Sebuah komunitas belajar tentang cinta dari ‘Jimboy’ yang cacat
- keren989
- 0
Ini adalah ringkasan yang dibuat oleh AI, yang mungkin memiliki kesalahan. Untuk konteksnya, selalu rujuk artikel selengkapnya.
Hampir tidak bisa berjalan atau berbicara dengan lurus, kehidupan Jimboy sulit, namun dipenuhi dengan cinta dan penebusan
Ketika dia lahir, ibunya meninggalkan dia bersama kakek dan neneknya, dan tidak pernah terlihat lagi. Dapat dimengerti jika dia merasa getir, tetapi dia tidak pernah merasa getir. Sebaliknya, dia mengatasi emosinya dan memberikan pelajaran praktis kepada orang-orang di sekitarnya.
Saat suaminya meninggal 5 tahun lalu, Flora merasa cemas.
“Suami saya dulunya seorang tukang kayu. Saya khawatir ketika dia meninggal karena saya tidak tahu bagaimana Jimboy dan saya akan bertahan hidup,” katanya. Sejak itu, Flora mengupas kelapa agar mereka punya cukup makanan.
“Jimboy sangat manis. Dia mengumpulkan kayu bakar, mengambil air, dan membersihkan rumah. Dia melakukan semua yang dia bisa untuk membuat pekerjaan saya lebih mudah. Saya sudah tua dan ada beberapa hal yang tidak dapat saya lakukan lagi, tetapi Jimboy mencoba memikul beban itu untuk saya.”

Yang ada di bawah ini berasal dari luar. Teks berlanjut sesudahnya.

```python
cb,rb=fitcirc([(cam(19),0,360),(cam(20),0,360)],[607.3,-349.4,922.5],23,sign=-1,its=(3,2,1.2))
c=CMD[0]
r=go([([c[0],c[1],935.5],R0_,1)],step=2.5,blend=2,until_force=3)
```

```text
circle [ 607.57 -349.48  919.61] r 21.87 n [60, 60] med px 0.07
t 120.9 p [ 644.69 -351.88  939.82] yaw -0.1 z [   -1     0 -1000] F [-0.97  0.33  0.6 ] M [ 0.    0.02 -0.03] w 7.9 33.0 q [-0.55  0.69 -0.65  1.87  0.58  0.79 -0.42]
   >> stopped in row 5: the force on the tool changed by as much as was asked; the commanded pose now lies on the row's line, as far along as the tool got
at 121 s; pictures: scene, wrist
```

Flora sudah berusia 70 tahun.
“Saya tidak memintanya melakukan semua itu, tapi dia bersikeras karena dia bilang dia ingin membantu,” kata Flora sambil menangis.Jimboy dikagumi oleh komunitasnya karena ketangguhannya. Ia diminta membeli sesuatu dari toko yang jauh, memompa air, melakukan hal-hal kecil dengan imbalan sejumlah uang.

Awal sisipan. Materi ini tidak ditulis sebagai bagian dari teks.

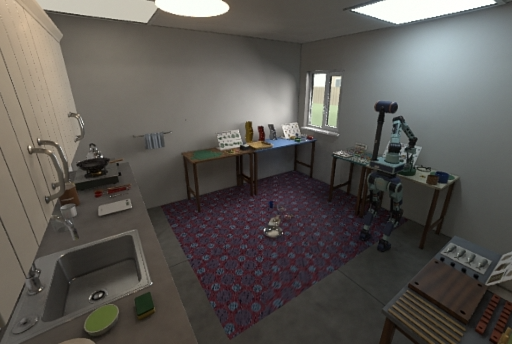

Bahkan tanpa sepatah kata pun, dia tahu bagaimana Jimboy ingin meyakinkannya bahwa mereka akan melewati semua tantangan mereka.
“Ketakutan terbesar saya adalah kematian, karena saya tahu betapa sulitnya keadaan cucu saya. Saya tahu Jimboy adalah seorang petarung, berusaha keras untuk berada di atas kondisinya, namun saya tetap takut. Saya berdoa setiap hari agar Tuhan terus menjaga kami dan jika saya meninggal, seseorang akan menjaganya.”
Hati yang ceria
Saat Topan Hagupit melanda Samar Timur pada 6 Desember 2014, rumah mereka rusak parah. Terbuat dari bahan ringan, diliputi amukan topan.
Ketika Jimboy ditanya apakah dia takut dengan topan, dia mengangguk. Ketika ditanya lagi apa yang dia syukuri, dia menatap neneknya dan tersenyum.
Flora, sebaliknya, kehilangan satu-satunya sumber pendapatannya. “Itu merupakan pukulan yang tidak saya duga, namun meski kami kehilangan hampir segalanya, saya bersyukur kami masih memiliki satu sama lain.”
Ketika World Vision mendistribusikan tempat penampungan, perlengkapan kebersihan, jerigen, barang-barang darurat, air dan paket makanan setelah topan, keduanya kewalahan.
“Kamu seharusnya melihatku menangis, aku sangat bahagia. Kami belum pernah makan sebanyak ini,” dia tersenyum.
Terpal yang mereka temukan kini berfungsi sebagai atap rumah mereka. Flora juga memenuhi syarat untuk menerima bantuan tunai tanpa syarat dari World Vision, sebesar P3.900 (USD 90).
Flora adalah salah satu dari 500 penerima manfaat yang akan menerima jumlah ini, dan 3.250 orang lainnya menerima manfaat dari proyek tunai untuk pekerjaan. – Rappler.com
*USD 1 = 43,9
Joy Maluyo adalah petugas komunikasi Tanggapan Haiyan dari World Vision. Dia saat ini ditempatkan di Visayas, berkeliling di wilayah yang didukung World Vision di Pulau Panay, Cebu Utara, dan Leyte.